Jan 19

Dr. Mitchell AAS

Dr. Robert Mitchell gave a presentation on the American Astronomy Convention and his participation.

 

Brian Didier and Shivani Ganesh were two undergrad students who worked with me over the last few years on my research.

A spectrum is blueshifted if the object is moving toward you. In this case, it’s the photosphere (“surface”) of the supernova that’s rapidly moving toward us because of the explosion (on the order of 10,000 miles per second).

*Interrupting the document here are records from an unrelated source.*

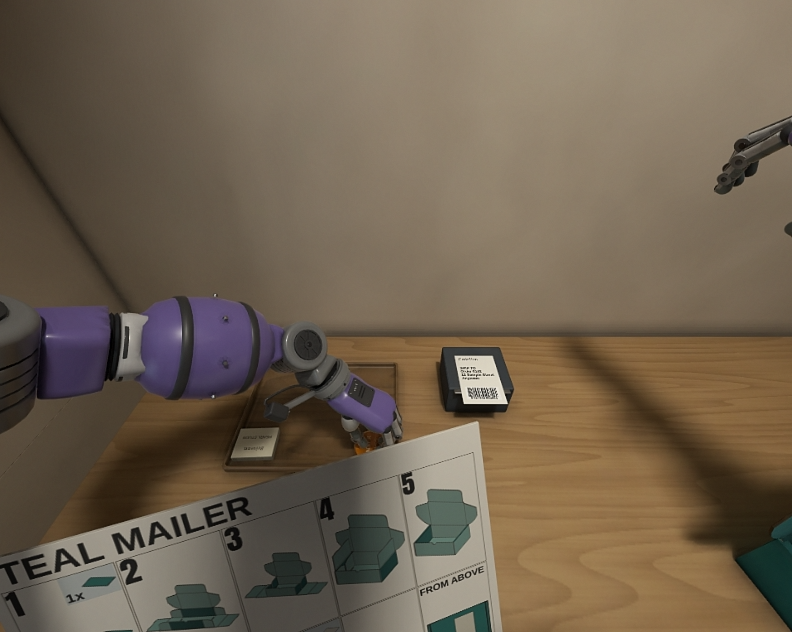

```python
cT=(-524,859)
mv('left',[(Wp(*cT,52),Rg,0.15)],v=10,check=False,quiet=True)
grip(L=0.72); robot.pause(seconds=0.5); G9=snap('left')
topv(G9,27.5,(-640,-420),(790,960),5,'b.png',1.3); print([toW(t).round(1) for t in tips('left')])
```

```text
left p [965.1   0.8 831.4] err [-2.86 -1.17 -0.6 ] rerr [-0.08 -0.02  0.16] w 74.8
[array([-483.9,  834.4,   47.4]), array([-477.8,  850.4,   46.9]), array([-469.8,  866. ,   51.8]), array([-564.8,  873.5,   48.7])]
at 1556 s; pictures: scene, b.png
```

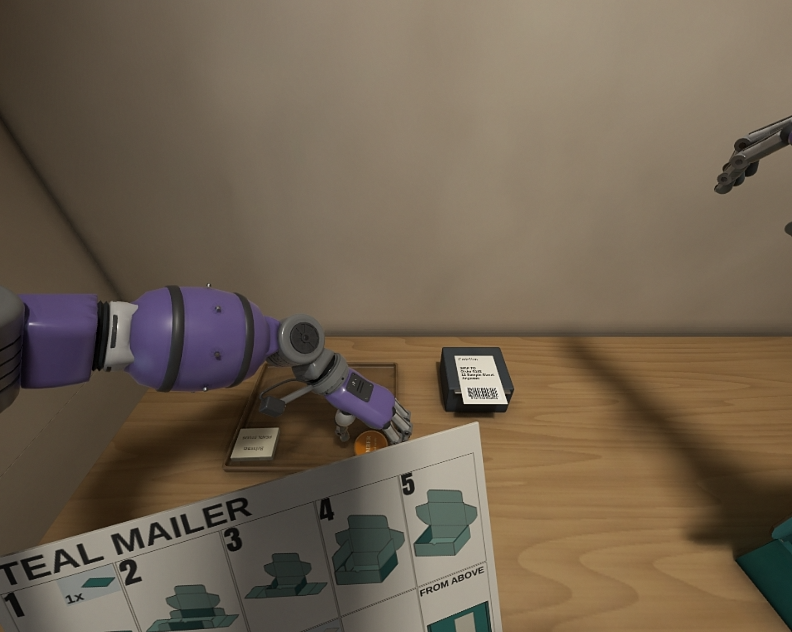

The amount of blueshift in the spectral lines tells us just how fast.

Assuming the photosphere is expanding at constant velocity during the supernova’s entire life (which is reasonable, since at these speeds, gravity would hardly slow it down at all), then the velocity times how long it’s been since the explosion gives us the radius of the photosphere

The overall spectrum has a shape that depends on the temperature of the supernova’s “surface”.

A theoretically perfect radiator of “heat radiation” (which only depends on the temperature of the object) is called a blackbody. For a blackbody, the absolute brightness depends only on the radius and the temperature. Comparing the absolute brightness to the apparent brightness gives us the distance to the supernova, and therefore to the galaxy that the supernova blew up in.

A true supernova is not a perfect blackbody. A “flux dilution factor” is a correction factor for this that we have to calculate.

The video was a spur-of-the-moment project, recorded over a few different days of the conference. Some parts used the XSplit broadcaster on my laptop, other parts were video clips taken by my own camera. Background noise and focus on some clips was a problem, especially on one interview clip.

The video includes a few interviews with poster presenters and exhibitors: Chris Stockdale, Jackie Milingo, and I were in grad school together at the University of Oklahoma.